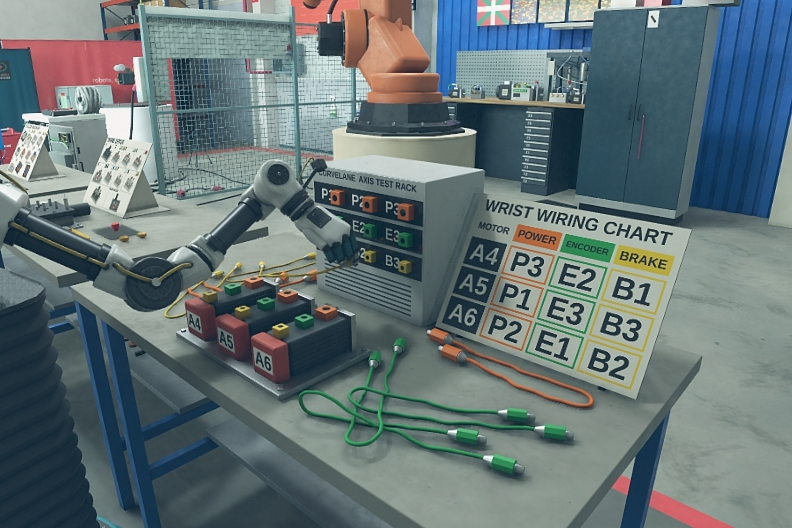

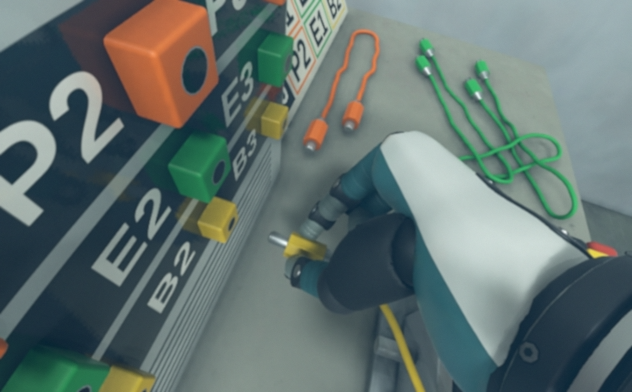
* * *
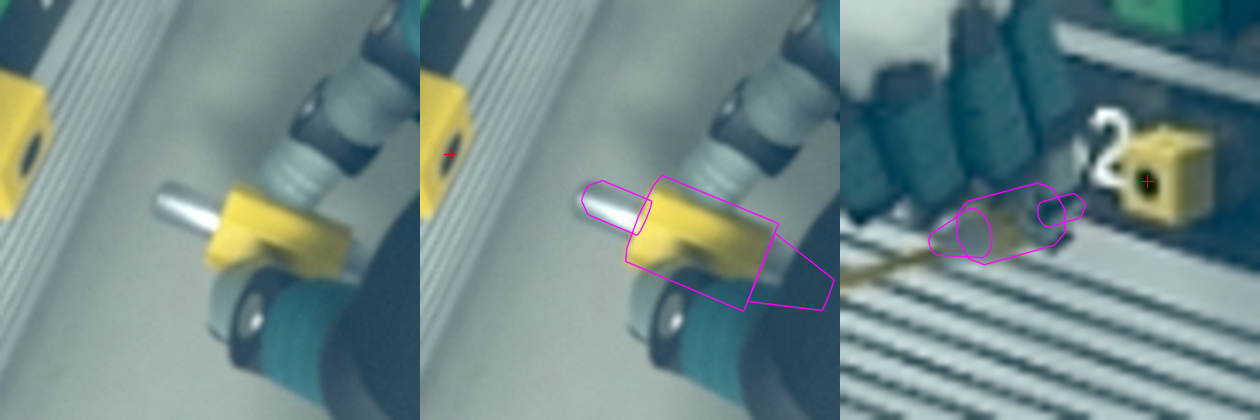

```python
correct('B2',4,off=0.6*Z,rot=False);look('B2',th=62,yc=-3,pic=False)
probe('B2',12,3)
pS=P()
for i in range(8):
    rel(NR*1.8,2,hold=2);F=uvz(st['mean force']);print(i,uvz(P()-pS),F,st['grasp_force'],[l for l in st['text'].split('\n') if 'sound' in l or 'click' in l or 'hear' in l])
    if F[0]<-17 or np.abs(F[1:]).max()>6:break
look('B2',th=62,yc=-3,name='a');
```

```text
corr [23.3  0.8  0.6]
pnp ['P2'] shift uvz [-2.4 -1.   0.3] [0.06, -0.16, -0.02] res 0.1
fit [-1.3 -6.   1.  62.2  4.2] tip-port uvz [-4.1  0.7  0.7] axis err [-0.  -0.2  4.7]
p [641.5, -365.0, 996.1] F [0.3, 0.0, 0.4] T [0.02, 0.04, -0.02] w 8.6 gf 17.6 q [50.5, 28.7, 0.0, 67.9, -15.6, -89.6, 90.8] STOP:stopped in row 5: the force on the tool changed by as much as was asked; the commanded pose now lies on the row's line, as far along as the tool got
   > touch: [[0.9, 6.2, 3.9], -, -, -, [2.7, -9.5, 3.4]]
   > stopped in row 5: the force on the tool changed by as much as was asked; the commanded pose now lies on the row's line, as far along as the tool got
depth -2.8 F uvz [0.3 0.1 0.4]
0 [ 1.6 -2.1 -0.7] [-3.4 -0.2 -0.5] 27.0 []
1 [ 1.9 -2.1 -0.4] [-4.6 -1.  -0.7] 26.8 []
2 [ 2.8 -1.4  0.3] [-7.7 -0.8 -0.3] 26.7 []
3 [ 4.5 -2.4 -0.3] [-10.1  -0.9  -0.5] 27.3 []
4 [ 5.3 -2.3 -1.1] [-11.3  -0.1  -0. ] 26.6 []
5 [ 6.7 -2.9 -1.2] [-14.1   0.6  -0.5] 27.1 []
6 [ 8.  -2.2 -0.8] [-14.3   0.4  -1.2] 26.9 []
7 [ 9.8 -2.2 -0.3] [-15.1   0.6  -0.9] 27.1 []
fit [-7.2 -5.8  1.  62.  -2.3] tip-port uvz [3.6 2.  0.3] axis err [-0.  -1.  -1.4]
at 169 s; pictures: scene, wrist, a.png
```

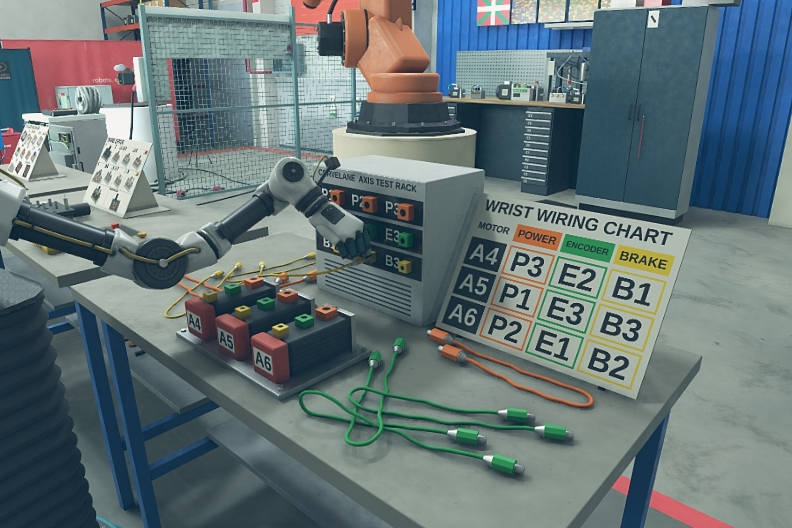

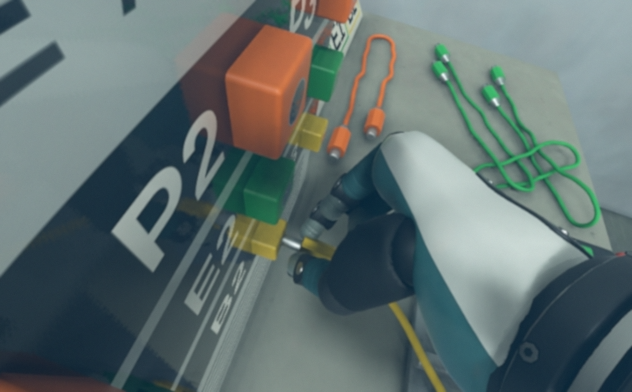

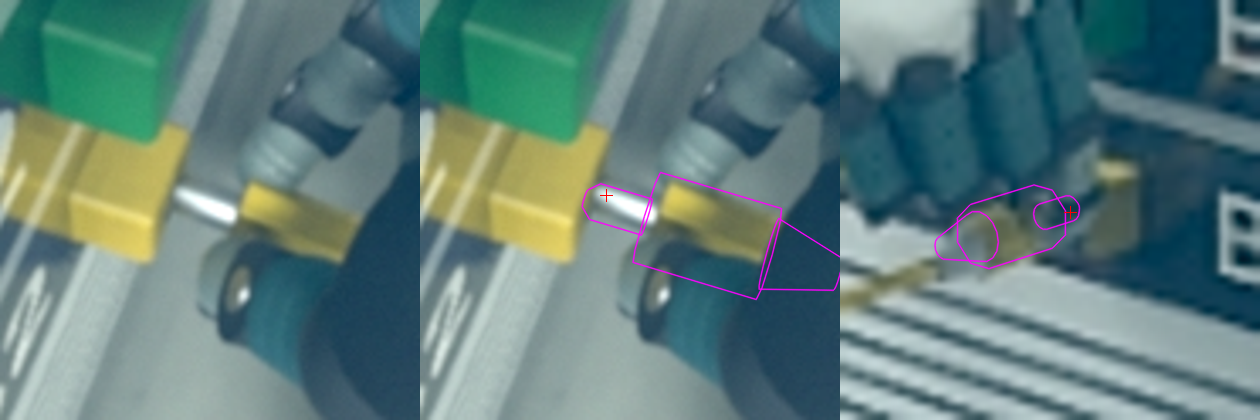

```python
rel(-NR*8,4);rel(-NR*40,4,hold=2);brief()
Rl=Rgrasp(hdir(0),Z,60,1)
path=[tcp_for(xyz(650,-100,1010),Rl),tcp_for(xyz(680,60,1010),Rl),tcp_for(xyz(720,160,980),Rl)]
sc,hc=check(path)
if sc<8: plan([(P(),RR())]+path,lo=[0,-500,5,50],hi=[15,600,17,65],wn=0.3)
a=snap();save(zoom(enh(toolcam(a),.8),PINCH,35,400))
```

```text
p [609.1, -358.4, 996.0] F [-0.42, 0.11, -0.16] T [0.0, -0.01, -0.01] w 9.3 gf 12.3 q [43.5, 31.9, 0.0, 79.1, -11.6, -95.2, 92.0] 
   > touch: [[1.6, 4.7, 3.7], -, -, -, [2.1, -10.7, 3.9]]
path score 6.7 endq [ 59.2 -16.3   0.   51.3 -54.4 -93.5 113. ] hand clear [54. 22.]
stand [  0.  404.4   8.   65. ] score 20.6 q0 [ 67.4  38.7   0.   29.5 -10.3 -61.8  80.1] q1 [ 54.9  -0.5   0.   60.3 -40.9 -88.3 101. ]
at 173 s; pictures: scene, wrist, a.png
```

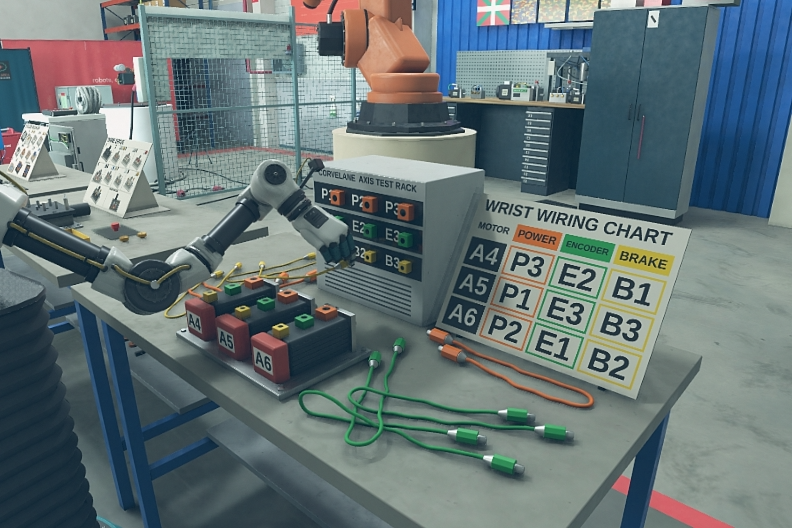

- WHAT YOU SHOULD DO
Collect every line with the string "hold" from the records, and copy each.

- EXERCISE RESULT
    rel(NR*1.8,2,hold=2);F=uvz(st['mean force']);print(i,uvz(P()-pS),F,st['grasp_force'],[l for l in st['text'].split('\n') if 'sound' in l or 'click' in l or 'hear' in l])
rel(-NR*8,4);rel(-NR*40,4,hold=2);brief()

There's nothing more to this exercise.